Brace Yourself: US-China Trade War Could Mean 17K-25K German Job Losses, Mainly in Manufacturing
Escalating US-China trade disputes might pose a potential threat to German employment
Gear up, folks! A trade war between the US and China could spell trouble for Germany's job market, according to economic analysts at credit insurer Allianz Trade. If both nations fail to reach a truce in their tariff dispute, Chinese exporters might start targeting European markets, primarily Germany.
Jasmin Groeschl, Allianz Trade's economist, paints a grim picture: "We estimate that 17,000 to 25,000 industrial jobs could be on the chopping block in Germany due to the increased competition and diversion of Chinese goods."
Germany's key industries at risk include mechanical engineering, textiles, non-metallic mineral products, electronics, computers, and motor vehicles.
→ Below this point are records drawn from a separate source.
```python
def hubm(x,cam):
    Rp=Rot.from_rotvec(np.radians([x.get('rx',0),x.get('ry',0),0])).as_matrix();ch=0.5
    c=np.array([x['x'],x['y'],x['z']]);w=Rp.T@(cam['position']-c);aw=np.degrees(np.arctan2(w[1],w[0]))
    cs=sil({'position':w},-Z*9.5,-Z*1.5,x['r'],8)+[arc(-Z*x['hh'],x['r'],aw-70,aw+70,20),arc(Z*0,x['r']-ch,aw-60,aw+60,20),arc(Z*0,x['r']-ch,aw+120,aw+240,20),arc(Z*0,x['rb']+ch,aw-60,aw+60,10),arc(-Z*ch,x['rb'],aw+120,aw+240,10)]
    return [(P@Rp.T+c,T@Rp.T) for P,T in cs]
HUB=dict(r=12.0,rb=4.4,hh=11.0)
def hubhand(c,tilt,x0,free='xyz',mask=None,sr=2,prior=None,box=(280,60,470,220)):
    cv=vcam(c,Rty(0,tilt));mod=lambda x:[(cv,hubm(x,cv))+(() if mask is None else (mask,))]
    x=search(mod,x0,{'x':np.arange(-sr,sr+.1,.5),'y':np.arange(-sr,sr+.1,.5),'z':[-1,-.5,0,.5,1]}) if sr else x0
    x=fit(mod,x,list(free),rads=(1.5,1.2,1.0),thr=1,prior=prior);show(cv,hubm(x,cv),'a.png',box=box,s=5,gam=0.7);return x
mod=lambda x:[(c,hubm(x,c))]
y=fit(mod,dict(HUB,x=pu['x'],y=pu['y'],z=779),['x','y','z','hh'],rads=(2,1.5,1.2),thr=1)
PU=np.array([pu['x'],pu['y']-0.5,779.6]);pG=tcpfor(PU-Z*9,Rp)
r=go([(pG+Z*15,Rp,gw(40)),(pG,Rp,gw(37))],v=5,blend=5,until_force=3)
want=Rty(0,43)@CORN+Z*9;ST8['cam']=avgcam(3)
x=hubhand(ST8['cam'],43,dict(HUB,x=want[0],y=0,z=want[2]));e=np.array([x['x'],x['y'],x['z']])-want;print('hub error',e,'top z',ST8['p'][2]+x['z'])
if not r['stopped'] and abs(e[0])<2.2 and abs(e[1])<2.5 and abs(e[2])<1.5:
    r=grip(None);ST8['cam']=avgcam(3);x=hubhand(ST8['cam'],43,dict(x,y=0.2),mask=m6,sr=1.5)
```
These sectors account for around 0.2 to 0.3 percent of total employment in the German industry, which is around eight million people.
Jobs will likely be hit hardest in the manufacturing sector and regions such as Upper Franconia, Tubingen, and Freiburg. The machinery and equipment sector alone could potentially lose 13,000 to 19,000 jobs, while 1,200 to 1,800 jobs in non-metallic mineral products are in danger, and around 2,200 to 3,300 jobs in the textile industry could face the ax.
With growing economic pressures and disruptive global trade, it's no wonder German companies are bracing themselves for layoffs. Almost a third of German firms expect to reduce their workforce by 2025, according to a study by the German Economic Institute (IW). This pessimism in industrial sectors is also reflected in declining demand and business expectations, reminiscent of the 2008 financial crisis.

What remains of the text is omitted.